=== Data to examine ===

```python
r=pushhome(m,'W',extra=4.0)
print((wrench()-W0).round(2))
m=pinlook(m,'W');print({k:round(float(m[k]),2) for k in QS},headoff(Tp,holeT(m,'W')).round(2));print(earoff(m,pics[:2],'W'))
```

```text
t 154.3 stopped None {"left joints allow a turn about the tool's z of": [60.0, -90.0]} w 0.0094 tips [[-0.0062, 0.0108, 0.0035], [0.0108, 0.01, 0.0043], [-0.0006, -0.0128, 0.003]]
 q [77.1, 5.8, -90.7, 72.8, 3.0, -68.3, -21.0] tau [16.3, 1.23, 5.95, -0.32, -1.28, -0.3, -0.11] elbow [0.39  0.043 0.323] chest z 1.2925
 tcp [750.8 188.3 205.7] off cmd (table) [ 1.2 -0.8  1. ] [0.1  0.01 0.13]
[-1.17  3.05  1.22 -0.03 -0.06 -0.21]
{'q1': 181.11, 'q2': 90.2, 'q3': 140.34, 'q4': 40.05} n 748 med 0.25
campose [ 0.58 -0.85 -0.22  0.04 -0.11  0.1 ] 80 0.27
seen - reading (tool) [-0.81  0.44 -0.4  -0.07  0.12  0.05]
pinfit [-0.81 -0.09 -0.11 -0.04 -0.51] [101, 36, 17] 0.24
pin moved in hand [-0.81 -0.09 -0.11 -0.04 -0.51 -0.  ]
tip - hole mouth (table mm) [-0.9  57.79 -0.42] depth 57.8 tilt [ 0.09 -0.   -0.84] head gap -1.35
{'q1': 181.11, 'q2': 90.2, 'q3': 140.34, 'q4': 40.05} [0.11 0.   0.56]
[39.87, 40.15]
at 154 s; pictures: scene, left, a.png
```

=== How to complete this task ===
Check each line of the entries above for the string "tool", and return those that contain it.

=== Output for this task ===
t 154.3 stopped None {"left joints allow a turn about the tool's z of": [60.0, -90.0]} w 0.0094 tips [[-0.0062, 0.0108, 0.0035], [0.0108, 0.01, 0.0043], [-0.0006, -0.0128, 0.003]]
seen - reading (tool) [-0.81  0.44 -0.4  -0.07  0.12  0.05]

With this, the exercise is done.